Abbreviations: ED, emergency department; avg, average; s.d, standard deviation.
The approximate volume of hyphema cases managed per year at each institution is shown in Table 1. Four responding experts (11.1%) were unable to estimate the caseload of patients with hyphema at their respective institutions. Sub-group analyses were completed to identify whether differences in practice paradigms exist between institutions where the caseloads of hyphema were known versus not known, and between experts at low-volume versus high-volume centers (<50 and 50+ cases per year, respectively, Supplemental Tables S1 and S2); these stratifications did not lead to any statistically significant differences in practices observed.
Medication Protocols for Hyphema Management
There was no significant difference in the frequency of administering topical steroids for gross versus microhyphema, with 94.4% of experts (n = 34) routinely administering steroids for gross hyphema and 80.6% (n = 29) for microhyphema (p = 0.079, Table 2). Prednisolone was the most used steroid for both hyphema types.
Table 2.
Preferences for Steroid Use in the Management of Different Types of Hyphema
| Gross Hyphema (N, %) | Microhyphema (N, %) | P-value | Total N | |
|---|---|---|---|---|
| Routinely Administer Topical Steroids | 34 (94.4%)a | 29 (80.6%)a | 0.079 | 36 |
| Prednisoloneb | 32 (88.9%) | 25 (69.4%) | N/A | 36 |
| Dexamethasoneb | 6 (16.7%) | 3 (8.3%) | ||
| Difluprednateb | 0 (0.0%) | 1 (2.8%) | ||
| Typical Steroid Duration (days ± s.d.)c | 17.8 ± 9.6 | 13.7 ± 8.3 | 0.093 | 36 |
Notes: aOne respondent selected “Do not know” for each gross and microhyphema, brespondents were able to select more than one response, for gross hyphema steroid preference, one respondent wrote in “prednefrin forte or maxidex”, and for microhyphema, one expert wrote in “lotepred”, cduration includes tapering of doses, two institutions responded that duration varies or was until resolved, one indicated duration depended on grade.

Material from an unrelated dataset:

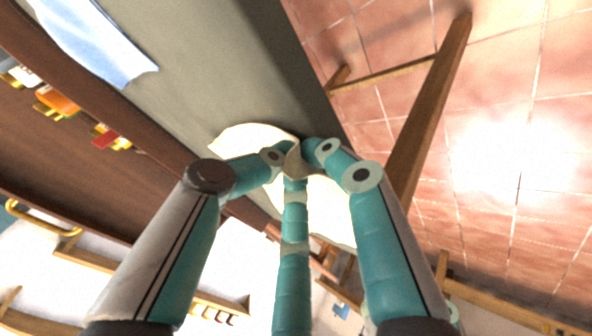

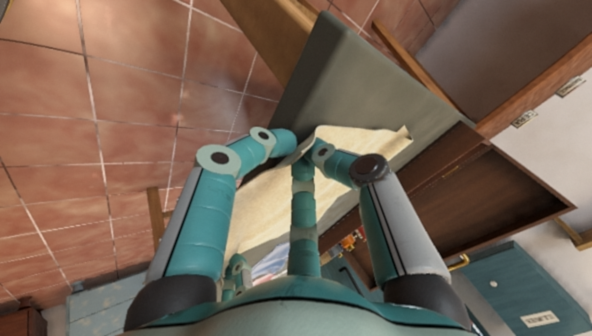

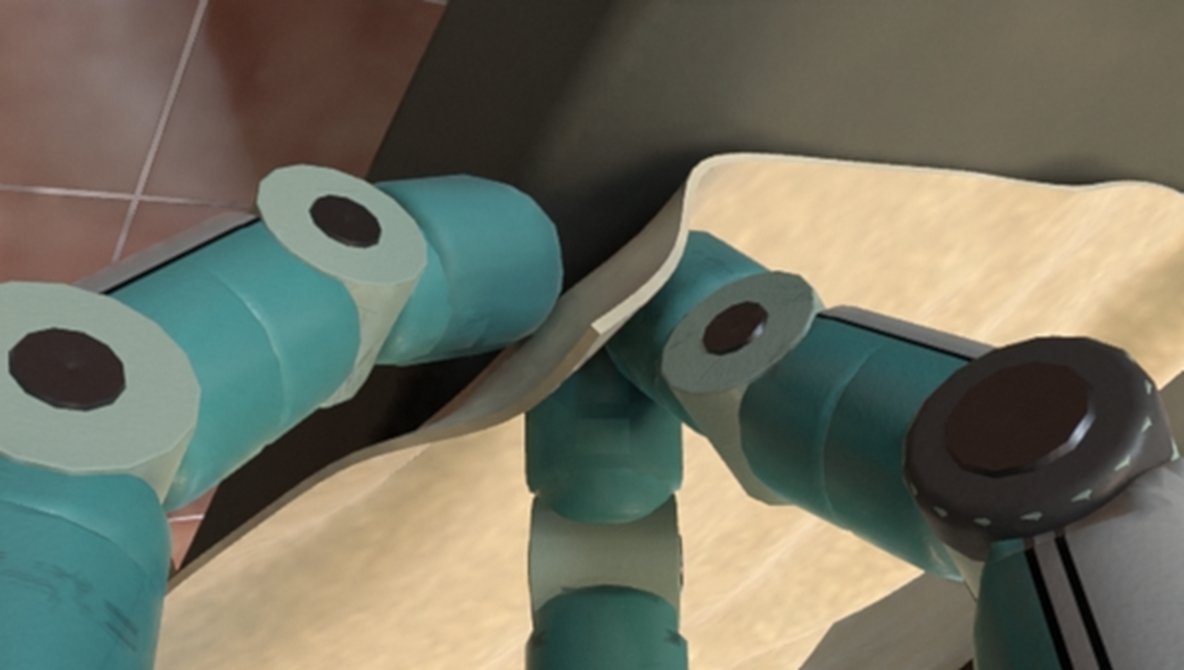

Most respondents (n = 34, 94.4%) administered topical cycloplegics for all patients presenting with hyphema. Of these, atropine 1% was the most preferred (n = 21, 58.3%), followed by cyclopentolate 1–2% (n = 13, 36.1% Table 3). Three of the experts who selected “other” wrote in tropicamide (8.3%), while two others wrote in homatropine (5.6%). Additionally, two experts (5.6% of all respondents) indicated cycloplegic selection was contingent on the age of the patient, their injury characteristics, and insurance coverage. No responding experts reported administering antifibrinolytics for hyphema (n = 0, 0.0%, Table 3). Fewer than half (n = 15, 41.7%) attested to discontinuing anticoagulation or anti-platelet medications if deemed appropriate by the patient’s primary care provider (PCP, Table 3).
Table 3.
Other Medication and Dispositional Preferences for the Management of Hyphema
| N=36 | All Hyphema (N, %) |
|---|---|
| Routinely administer topical cycloplegicsa | 34 (94.4%) |
| Atropine 1% | 21 (58.3%) |
| Cyclopentolate 1–2% | 13 (36.1%) |
| Otherb | 7 (19.4%) |
| Do not administer antifibrinolytics | 36 (100.0%) |
| Routinely discontinue anticoagulation or anti-platelet medicationsc | 15 (41.7%) |
| Activity modificationsd | |
| Elevate head and sleep upright | 31 (86.1%) |
| Partial bed rest | 21 (58.3%) |
| Shielding of eye | 19 (52.8%) |
| Complete bed rest | 8 (22.2%) |
| Minor activity limitations | 6 (16.7%) |
| Othere | 1 (2.8%) |
| No activity limitations | 0 (0.0%) |
| Routinely screen for sickle cell disease/trait | 6 (16.7%) |
| Routine disposition of hyphema patients | |
| Admitted to hospital | 8 (22.2%) |
| Discharged without admitting | 25 (69.4%) |
| Otherf | 3 (8.3%) |
Notes: aOne respondent selected “Do Not Know”, bother responses included homatropine, tropicamide (± phenylephrine), variable, cif deemed safe by primary care provider, other responses included depending on PCP advice, in patients with significant rebleeds, depending on the reason for anticoagulation, and that the decision is highly variable, drespondents could select more than one option, eother response stated that activity limitation depended on grade, fother responses included depending on IOP and blood amount.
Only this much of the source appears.